Recently I've changed my mind. I've been building a thing using everything in the web platform, even if it is Chrome only and it is great. You can build apps the blend local and remote systems together in ways that make new things possible - and it is on an open-standard runtime.
But as a long time Firefox user I hate that I have to warn people at some critical features won't work.
I think from a platform point of view having features in the web platform that let it compete with other platforms is worth the trade off.
It would not be quite as seamless as having serial support included out of the box in the browser, but couldn't you get most of the way there by writing a native application that provides provides a network interface to the serial ports and then a JavaScript library for use in the browser than talks to that application over the network (maybe even making the JavaScript library API match the Web Serial API so code written for Chromium's actual Web Serial requires little of no porting)?
The native apps for Linux, Windows, and MacOS would be pretty simple, and would be independent of browser vendor or version.
This might even allow some flexibility that serial implemented in the browser doesn't have, such as allowing control of serial ports on a different host.

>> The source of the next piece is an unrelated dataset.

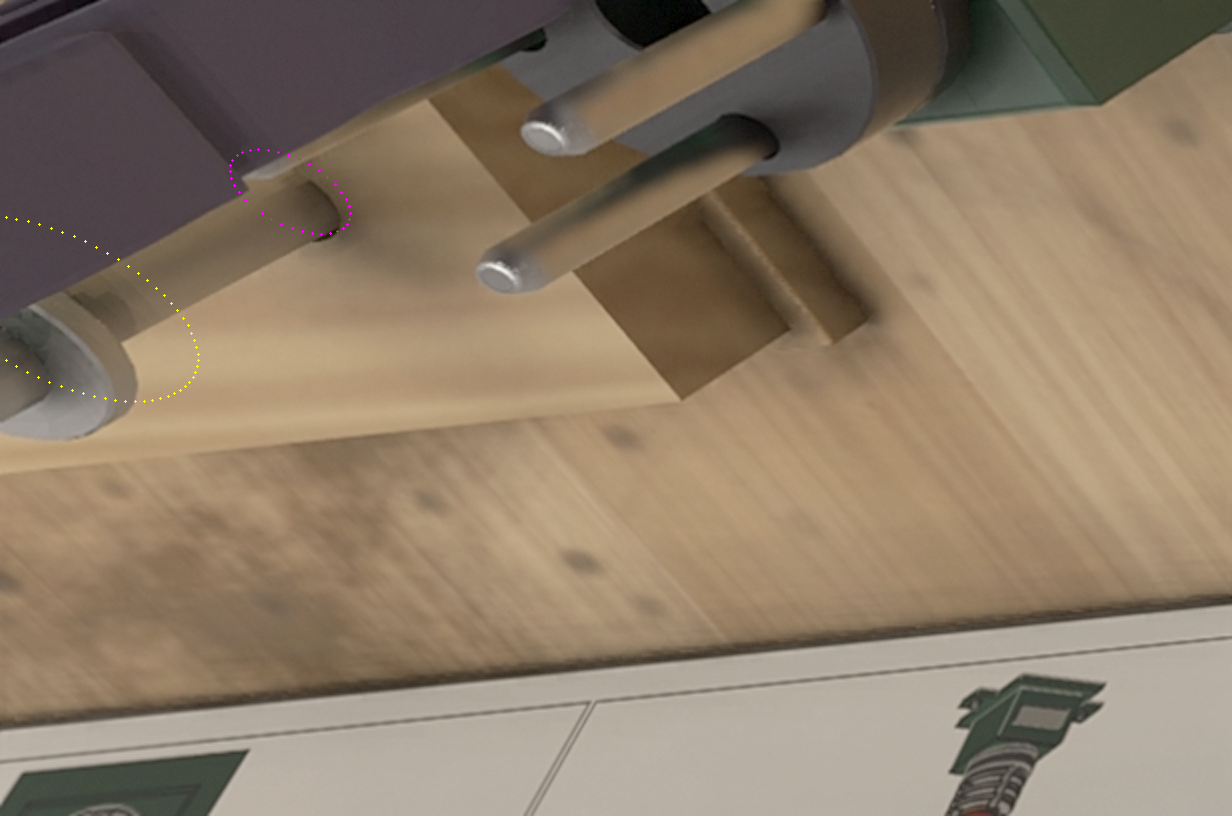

I'd have expected that when people saw that Web Serial in Chromium opened up some great possibilities for things like browser based Arduino development but other browser makers were not on board someone would had thoughts similar to what I've described.
Does this exist and I just missed it? Is there some major difficulty I've overlooked?
We recently restarted our middle school robotics club. The school had a lot of old Vex EDR equipment for which the coding software is windows only so that really limited what we could do related to coding. Glad to see Firefox getting up to speed on this.
And maybe we'll get web bluetooth too.
https://github.com/skybrian/serialviz
Plug in to USB, fire up the web app, and then press a button in NY to light up LEDs in SF – it was exciting stuff!
I never tried actually programming the boards over WebSerial; that obviously opens up many more use cases. I’m thinking about the success that p5.js has had in the creative coding community, largely driven (I think) by a low barrier to entry since it just requires a web browser to get started.
Sure, the standard is cool, have used it to flash Meshtastic to some LoRa boards, before advancing to use VS Code + ESP-IDF to flash in my own LoRa code.
I've always agreed with the reservations about browsers being able to control peripherals. I'd rather download a python script i can inspect.
https://hacks.mozilla.org/2026/05/web-serial-support-in-fire...
Hopefully they will move to a better solution that offers some integrity guarantees instead, like https://rwc26.waict.dev/ that they have an early implementation of in nightly builds.
Unfortunately Firefox doesn't support the FileSystem API so to do this you need to resort to uploading the entire source code directory each time you change a source file.
I understand Firefox's privacy and security first thinking on this, but I think it is misguided. It's led to the webplatform being eclipsed by other, propriety options, or people forced to ship "Chrome-based only" features.